Un nom à géométrie variable

Du point de vue purement administratif, les archives dont nous disposons font toutes référence à Salins en tant que commune et paroisse du District et du Décanat de Sion. Ces documents recensent par contre de nombreuses et subtiles variations de l’orthographe du nom de ce village. Ces mutations incluent successivement les déclinaisons «Salen» en 1227, «Salein» en 1232; «Salayn», «Saleyn» et Salens vers 1250, de même que «Salaig» à la fin du XIIe siècle. Puis, on croise «Salino» en 1308, «Salens» en 1333, «Saleyns» en 1338, «Salinis» en 1346, «Salins» en 1352, «Salens» en 1438 et «Sallens» en 1484. Par la suite, on rencontre tantôt les formes «Salens», «Sallens» et, rarement, «Salin». Notre contemporain «Salins» s'impose quant à lui à partir de 1831.
Claire-Lise Bonvin-Ecoffey
Elle n’est pas native du lieu, mais cette experte comptable indépendante vit tout de même depuis 1996 à Turin.
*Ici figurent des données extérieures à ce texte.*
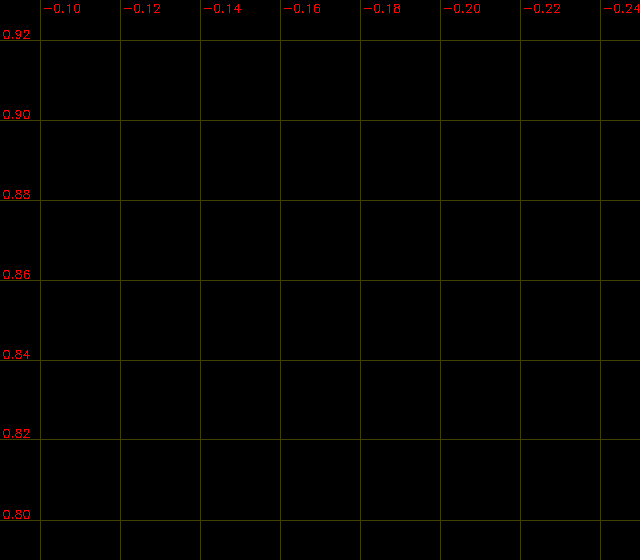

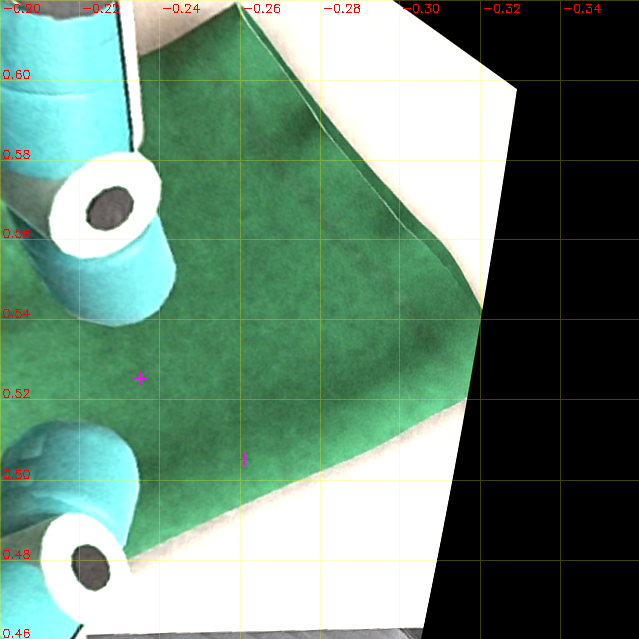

Ce statut lui donne du recul par rapport aux évolutions récentes, à commencer par la fusion : «Même en tant qu’habitante de la Commune de Salins, je me suis toujours sentie à ma place à Sion. La capitale nous a accueillis à bras ouverts. Nous avons été entendus par les autorités qui se sont engagées en faveur de notre intégration», précise-t-elle. En sa qualité d’élue, puis de présidente du conseil général sédunois, Claire-Lise Bonvin-Ecoffey a pu suivre ce processus de près.
Mis à part les rares réticences de certains liées à la nécessité de se rendre en ville pour effectuer leurs démarches administratives, le bilan qu’elle-même en tire est très positif: «Nous sommes enchantés par l'encadrement scolaire que nous a apporté la fusion, ainsi que par les moyens dont des services tels que celui de l'édilité nous font bénéficier. Nos enfants ont maintenant accès à de multiples activités parascolaires. Un bus vient les chercher à Salins et les y ramène. La Ville de Sion a de surcroît mis à notre disposition l’ancienne poste comme salle pour nos sociétés locales. Nous la gérons nous-mêmes», se félicite-t-elle.